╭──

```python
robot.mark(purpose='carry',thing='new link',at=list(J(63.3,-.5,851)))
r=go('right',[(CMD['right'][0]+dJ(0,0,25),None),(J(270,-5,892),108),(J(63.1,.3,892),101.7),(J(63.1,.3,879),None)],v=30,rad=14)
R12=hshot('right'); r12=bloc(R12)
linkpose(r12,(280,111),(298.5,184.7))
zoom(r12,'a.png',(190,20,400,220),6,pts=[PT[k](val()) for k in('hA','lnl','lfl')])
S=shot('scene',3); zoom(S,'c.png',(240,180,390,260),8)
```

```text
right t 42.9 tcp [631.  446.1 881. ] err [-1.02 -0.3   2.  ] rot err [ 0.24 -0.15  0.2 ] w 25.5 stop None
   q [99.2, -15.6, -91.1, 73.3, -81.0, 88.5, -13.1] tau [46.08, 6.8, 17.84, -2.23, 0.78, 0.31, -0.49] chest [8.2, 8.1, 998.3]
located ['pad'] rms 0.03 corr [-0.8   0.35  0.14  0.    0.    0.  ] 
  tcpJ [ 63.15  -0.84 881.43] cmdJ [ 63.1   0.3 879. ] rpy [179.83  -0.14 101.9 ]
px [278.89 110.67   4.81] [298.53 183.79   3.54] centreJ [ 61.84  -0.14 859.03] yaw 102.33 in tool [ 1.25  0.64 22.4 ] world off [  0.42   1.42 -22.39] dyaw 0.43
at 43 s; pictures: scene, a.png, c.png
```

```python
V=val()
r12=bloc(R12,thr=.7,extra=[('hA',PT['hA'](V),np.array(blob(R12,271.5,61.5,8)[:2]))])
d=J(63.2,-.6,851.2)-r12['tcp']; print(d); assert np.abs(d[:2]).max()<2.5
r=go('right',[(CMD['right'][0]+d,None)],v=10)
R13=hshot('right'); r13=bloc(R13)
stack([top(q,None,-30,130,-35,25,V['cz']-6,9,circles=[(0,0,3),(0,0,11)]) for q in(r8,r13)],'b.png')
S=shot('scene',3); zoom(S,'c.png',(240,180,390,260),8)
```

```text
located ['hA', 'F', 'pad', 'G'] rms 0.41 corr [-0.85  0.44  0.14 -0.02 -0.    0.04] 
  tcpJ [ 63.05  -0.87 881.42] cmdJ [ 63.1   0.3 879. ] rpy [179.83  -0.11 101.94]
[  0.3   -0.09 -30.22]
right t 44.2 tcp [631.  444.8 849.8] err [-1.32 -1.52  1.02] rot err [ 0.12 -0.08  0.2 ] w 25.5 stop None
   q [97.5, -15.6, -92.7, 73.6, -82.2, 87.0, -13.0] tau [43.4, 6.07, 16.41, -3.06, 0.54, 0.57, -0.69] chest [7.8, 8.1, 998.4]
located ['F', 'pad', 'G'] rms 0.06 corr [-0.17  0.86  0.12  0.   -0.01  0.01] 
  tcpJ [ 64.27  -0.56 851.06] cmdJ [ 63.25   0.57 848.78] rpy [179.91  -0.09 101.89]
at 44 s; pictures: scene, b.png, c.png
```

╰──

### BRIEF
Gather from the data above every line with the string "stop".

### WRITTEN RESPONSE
right t 42.9 tcp [631.  446.1 881. ] err [-1.02 -0.3   2.  ] rot err [ 0.24 -0.15  0.2 ] w 25.5 stop None
right t 44.2 tcp [631.  444.8 849.8] err [-1.32 -1.52  1.02] rot err [ 0.12 -0.08  0.2 ] w 25.5 stop None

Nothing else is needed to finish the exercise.